企業ではPDCAを教える(企業によって言葉には差がある)。アメリカのチャールズ・アレンが主導して開発した産業訓練・学習の4段階モデルである。律儀に応用することは、言うは易く行うは難し。持続させることが難しい。とはいえ、普通、やる。その企業に人を送り出す大学では普通やらない。大学の教員は企業内での人材育成など知らない、知ろうとはしない、はては軽蔑したりしているのであるから、大学の授業でのPDCAをきちんと回していることは例外である。

しかし、この高校のテキストでは、高校の方々がそれをきちんと行っていることがわかる。講義の目標を明確にし(P)、毎時、振り返りシートを作成する(C)。講義はむろんあるが、それは伝統的な教示-座学ではなく、ディスカッション、ブレーンストーミング、バズ・セッション、ファシリテーション、プレゼンテーション(D)であり、それぞれ技法を説明し、実行し、相互に評価しあう。学習集団の形成である。

よく見聞きする「キャリア教育」のやり方とかなり違う。よく見聞きするのは、子どもたちに職業世界を教えようと一方的に説教するものである。この学校のものはそういうコンテンツ重視のものではなく、プロセス重視のものである。そのプロセスで身につける技法は、テキストの最後の方に書かれているように社会で必要な力、「プロジェクト型の意志決定」に必要な力である。

プロジェクト・マネジメントは、私の専門の人的資源管理でも焦眉のテーマの一つである。

末尾の参考資料には「大学での学びに必要な力」と「社会で必要な力」の相違を丁寧に説明してある。大学人として赤面せざるを得ない。大学は社会ではないのである。大学で必要とされ身につける力は、まっとうな社会人には無用なものであるかもしれないのである。
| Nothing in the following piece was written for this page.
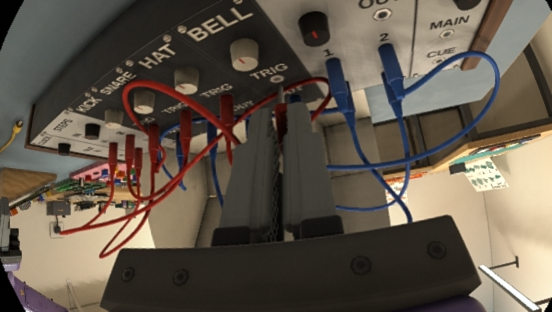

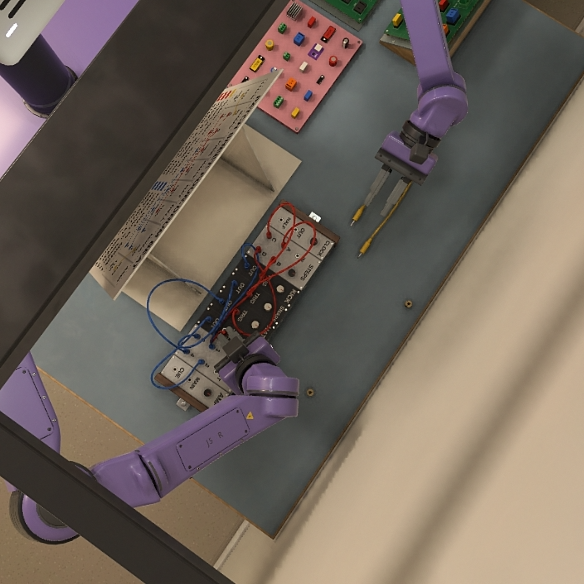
学校教育を階段のイメージで考える人のは大学は高校と社会との間の一階段である。しかし現実は違うようだ。大学は高校から社会への一階段ではなく、社会に人を導かない、行き止まりへの階段なのであるかもしれない。それでよしとする大学人がキャリア教育なんぞは大学人のすることではないとふんぞり返ってしかも高給を得る現状を見るにつけ、ますます高校の努力には頭が下がるのである。

いろいろやってみて「教育プログラムを改善」する、当然のように、このテキストには書かれている。

大学の教員は、FDすら拒否する者が多い。改善しなくても食っていけるからである。不適切なプログラムを切り、より有効なプログラムを作る、宮原先生の高校では当たり前、そして大学ではありえない。不適切なプログラムを切られたら教員が困るので、プログラムが不適切ではなく、学生が悪い、と言って恥じないからである。

そろそろ大学への補助金は全廃すべき時期にきているのではないかか? 貧乏な学生・またはその志望者がかわいそうだ? いや、ゆえにこそ、大学生、高校生および保護者への直接補助に切り替えて、大学に行こうが行くまいが、どの大学にするか、または中途で辞めるか否か、すべて「消費者主権」に任せていったらどうであろうか。その選択に悩むだろうか?悩めばよろしい、そこにこそキャリア教育の活躍する余地がある。